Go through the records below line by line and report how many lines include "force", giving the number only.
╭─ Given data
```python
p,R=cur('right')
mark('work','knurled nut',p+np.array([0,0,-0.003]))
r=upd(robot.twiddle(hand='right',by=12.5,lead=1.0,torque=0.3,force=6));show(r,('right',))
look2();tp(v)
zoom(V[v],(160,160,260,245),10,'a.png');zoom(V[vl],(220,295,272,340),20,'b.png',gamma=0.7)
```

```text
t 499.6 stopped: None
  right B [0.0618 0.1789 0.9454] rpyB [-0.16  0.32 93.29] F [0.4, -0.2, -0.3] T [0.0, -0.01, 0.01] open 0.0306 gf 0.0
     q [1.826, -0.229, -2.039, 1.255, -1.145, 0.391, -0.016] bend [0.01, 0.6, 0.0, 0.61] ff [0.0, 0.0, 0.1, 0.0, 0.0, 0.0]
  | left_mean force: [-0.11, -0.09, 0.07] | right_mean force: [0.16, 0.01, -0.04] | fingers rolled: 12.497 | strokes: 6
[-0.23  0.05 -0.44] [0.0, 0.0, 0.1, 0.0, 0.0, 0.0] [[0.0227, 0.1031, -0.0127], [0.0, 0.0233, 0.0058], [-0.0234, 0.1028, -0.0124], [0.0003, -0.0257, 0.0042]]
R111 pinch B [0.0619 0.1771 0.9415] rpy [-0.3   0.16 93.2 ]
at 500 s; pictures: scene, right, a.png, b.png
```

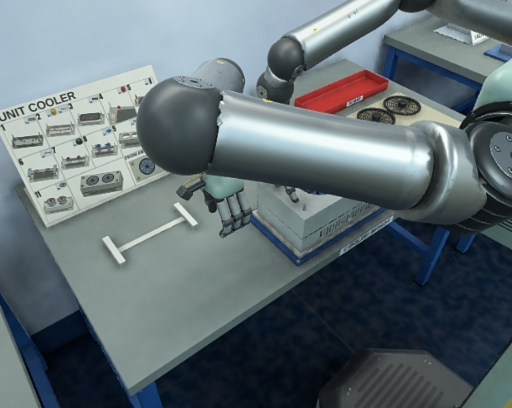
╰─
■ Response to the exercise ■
2